NIH Launches Trial of Antibody Drugs Against COVID-19
TUESDAY, Oct. 13, 2020 — A study to assess whether certain approved or experimental drugs are effective against COVID-19 and warrant testing in large clinical trials has been launched by the U.S. National Institutes of Health (NIH).
The research will largely focus on monoclonal antibody medications. These types of drugs garnered headlines last week as President Donald Trump credited one such drug cocktail, made by Regeneron, with helping him recover from his coronavirus infection.
However, the therapy is not yet approved against COVID-19 and is still considered experimental.
“The goal here is to identify as quickly as possible the experimental therapeutics that demonstrate the most clinical promise as COVID-19 treatments and move them into larger-scale testing,” said Dr. Anthony Fauci, director of the National Institute of Allergy and Infectious Diseases (NIAID).
According to the NIH, the new phase 2 study will enroll adults hospitalized with COVID-19 at as many as 40 U.S sites and is being conducted by NIAID.
The study will assess the approved monoclonal antibody risankizumab in conjunction with the antiviral drug remdesivir, compared to a placebo plus remdesivir.

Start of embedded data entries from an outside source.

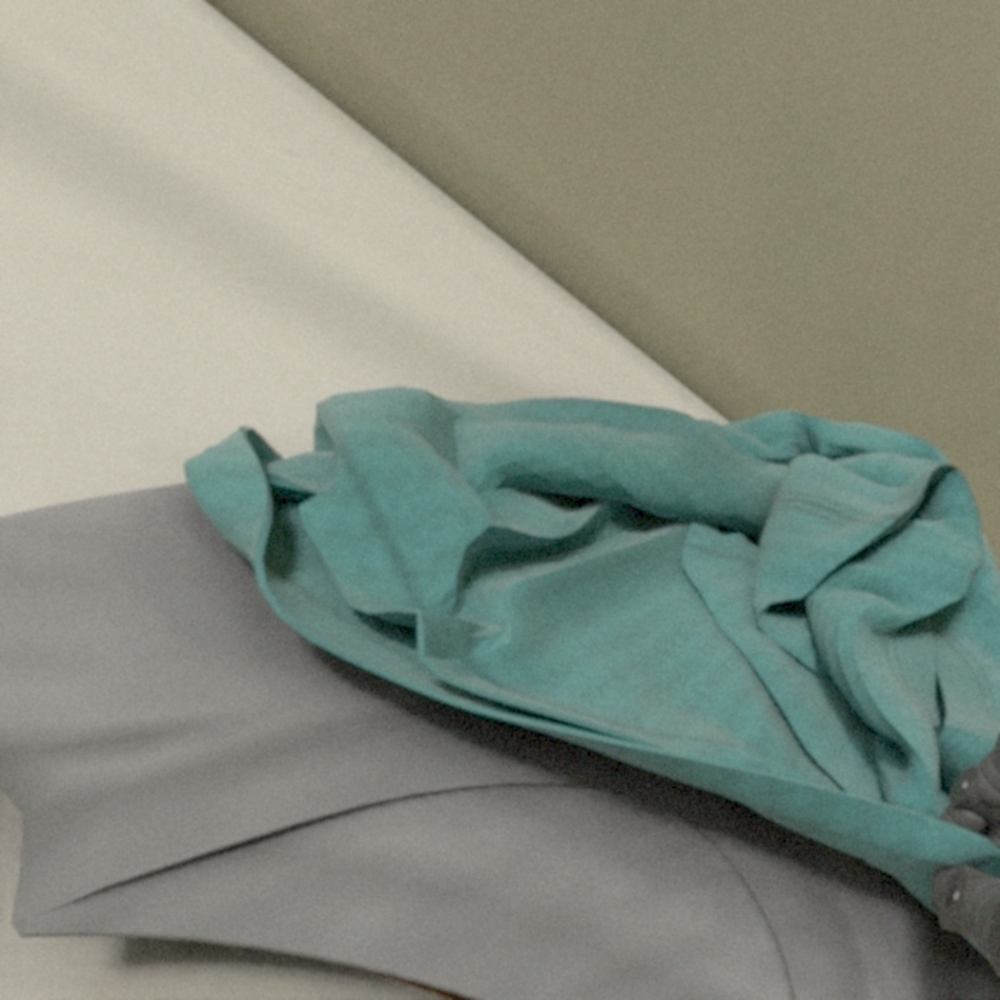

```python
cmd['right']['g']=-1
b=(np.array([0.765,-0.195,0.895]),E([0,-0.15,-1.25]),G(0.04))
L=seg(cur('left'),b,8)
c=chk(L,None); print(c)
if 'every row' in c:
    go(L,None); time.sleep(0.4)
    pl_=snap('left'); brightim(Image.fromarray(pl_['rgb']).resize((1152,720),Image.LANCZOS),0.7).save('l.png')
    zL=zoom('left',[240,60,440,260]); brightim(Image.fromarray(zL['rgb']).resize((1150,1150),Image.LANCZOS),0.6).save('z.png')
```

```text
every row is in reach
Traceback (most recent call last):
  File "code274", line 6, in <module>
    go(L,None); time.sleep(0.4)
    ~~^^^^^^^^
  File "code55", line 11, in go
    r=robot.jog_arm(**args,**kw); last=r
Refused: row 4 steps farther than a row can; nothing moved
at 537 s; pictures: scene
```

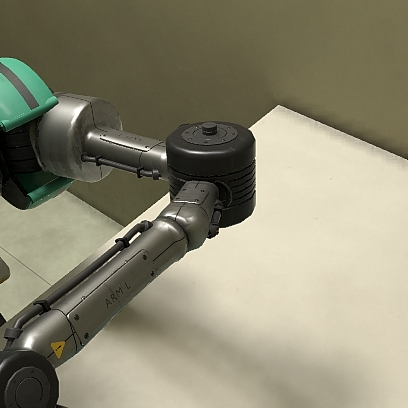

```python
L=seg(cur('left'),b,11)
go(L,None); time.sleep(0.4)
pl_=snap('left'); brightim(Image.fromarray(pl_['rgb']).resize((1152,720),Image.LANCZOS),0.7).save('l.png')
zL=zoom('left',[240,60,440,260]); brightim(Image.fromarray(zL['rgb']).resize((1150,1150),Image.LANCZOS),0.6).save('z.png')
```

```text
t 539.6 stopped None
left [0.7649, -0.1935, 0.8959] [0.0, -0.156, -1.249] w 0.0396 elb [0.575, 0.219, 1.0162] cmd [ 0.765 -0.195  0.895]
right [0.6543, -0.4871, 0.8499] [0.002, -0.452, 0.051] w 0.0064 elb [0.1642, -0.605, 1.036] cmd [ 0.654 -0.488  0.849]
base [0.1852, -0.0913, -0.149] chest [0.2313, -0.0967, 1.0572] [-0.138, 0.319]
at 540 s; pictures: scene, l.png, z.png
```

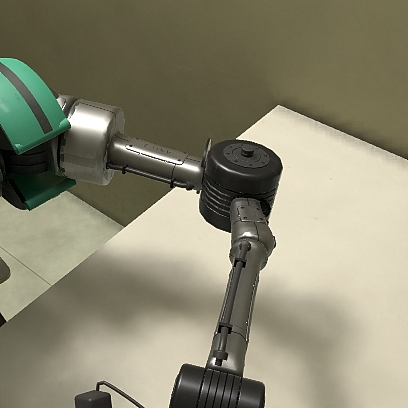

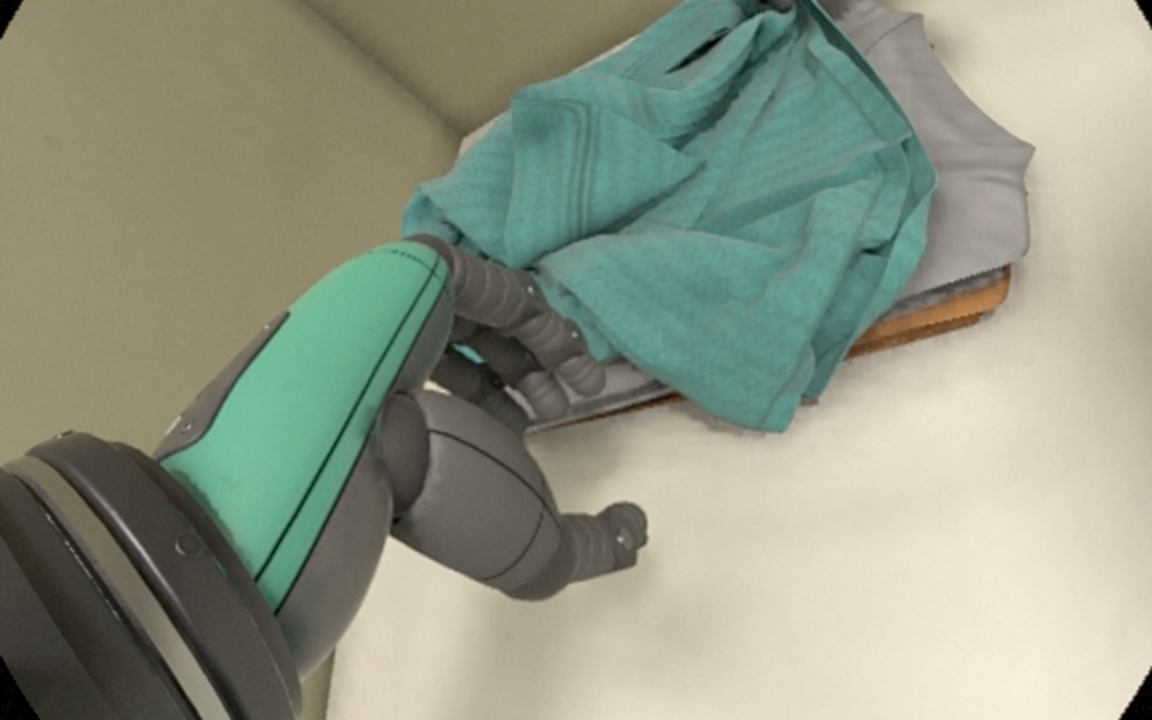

It will also test the experimental monoclonal antibody lenzilumab with remdesivir, compared to placebo and remdesivir.
Remdesivir has shown benefits for patients with severe COVID-19 — so severe they needed supplemental oxygen — and is now considered standard of care for hospitalized COVID-19 patients, the NIH said.
Monoclonal antibodies are laboratory versions of proteins naturally produced by the immune system in response to invading viruses or other pathogens. Some are already approved for non-COVID uses: Risankizumab received U.S. Food and Drug Administration approval in 2019 for the treatment of severe plaque psoriasis.

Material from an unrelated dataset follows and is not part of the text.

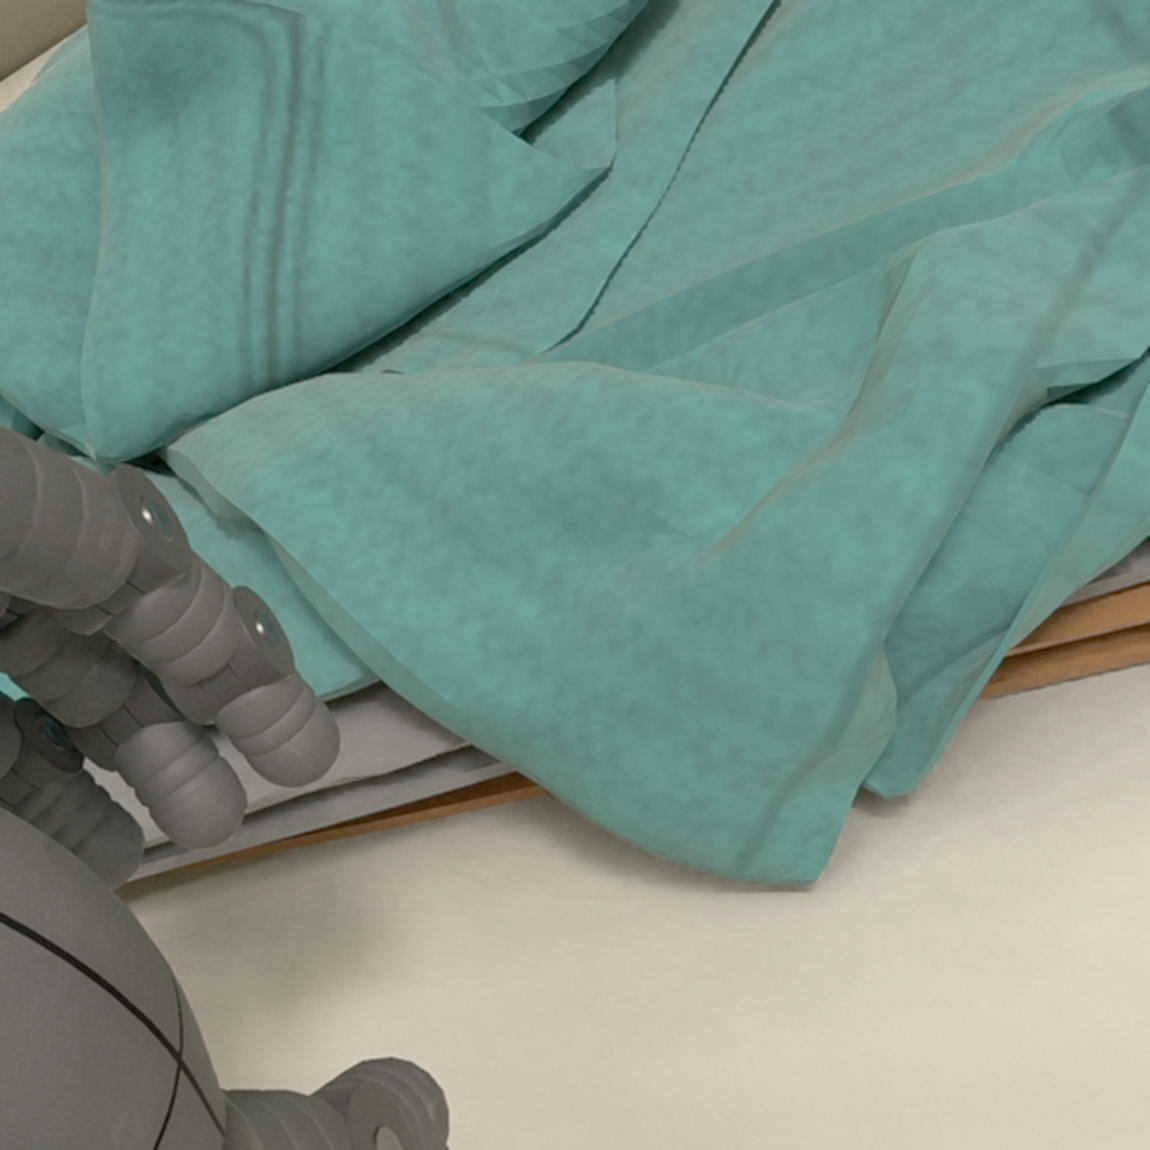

Lenzilumab is currently being tested separately in a phase 3 COVID-19 study, and in a phase 1b/2 study as sequenced therapy along with CAR-T treatments.

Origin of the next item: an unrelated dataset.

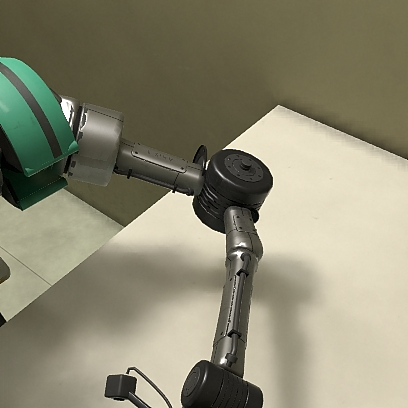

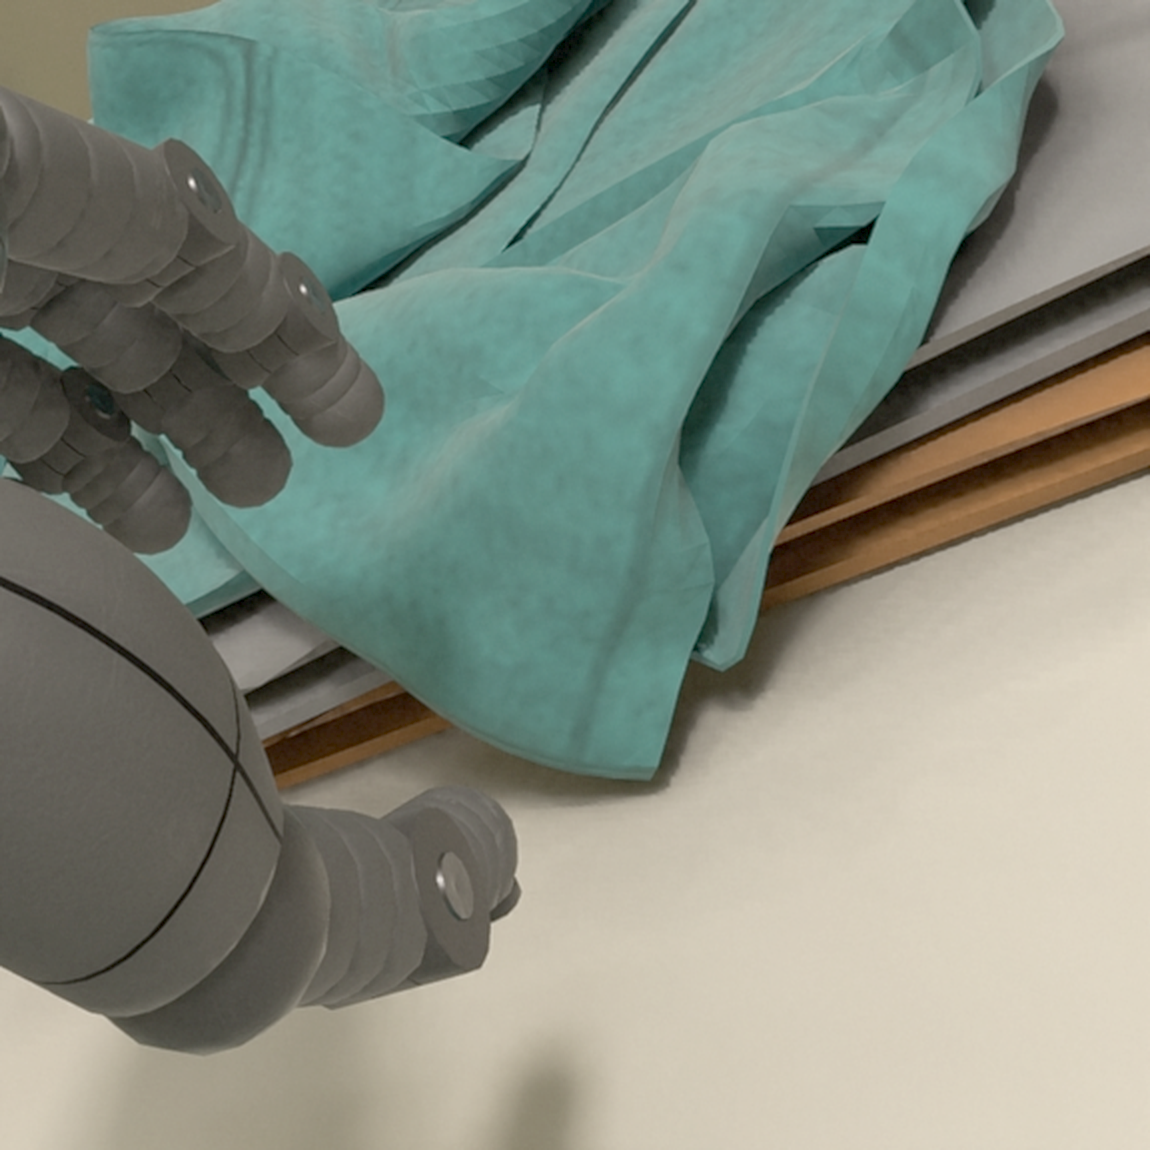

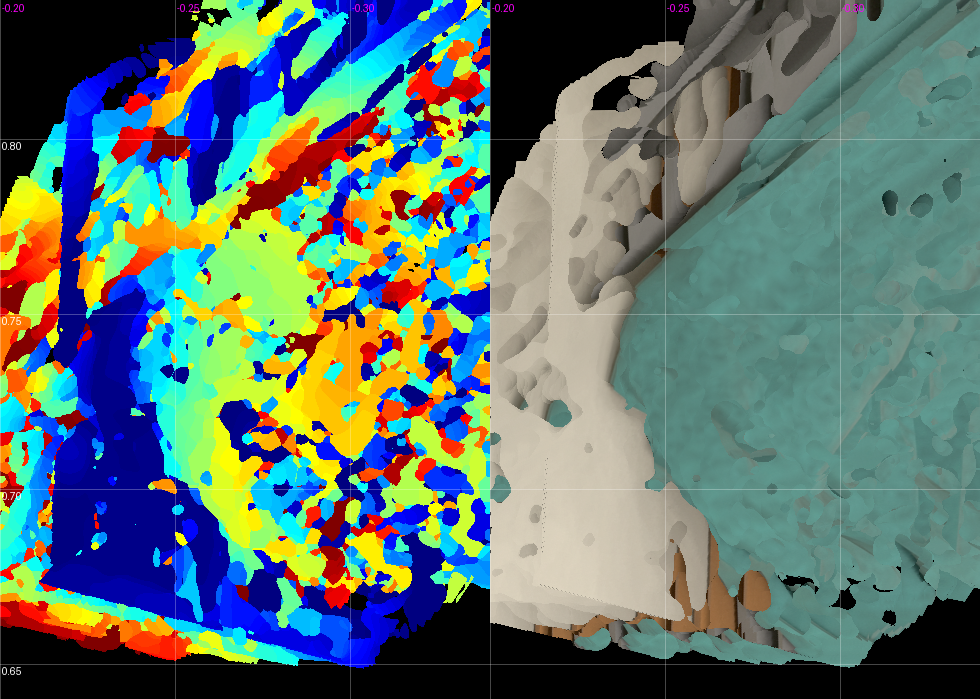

About 100 volunteers will be assigned to each study arm, with each of the study sites testing no more than three treatments at once.
The new study “aims to streamline the pathway to finding urgently needed COVID-19 treatments,” NIH Director Dr. Francis Collins explained in an NIH news release. That might be accomplished “by repurposing either licensed or late-stage-development medicines and testing them in a way that identifies the most promising agents for larger clinical studies in the most expedient way possible,” he said.
According to Fauci, the new study’s design “is both an efficient way of finding those promising treatments and eliminating those that are not.”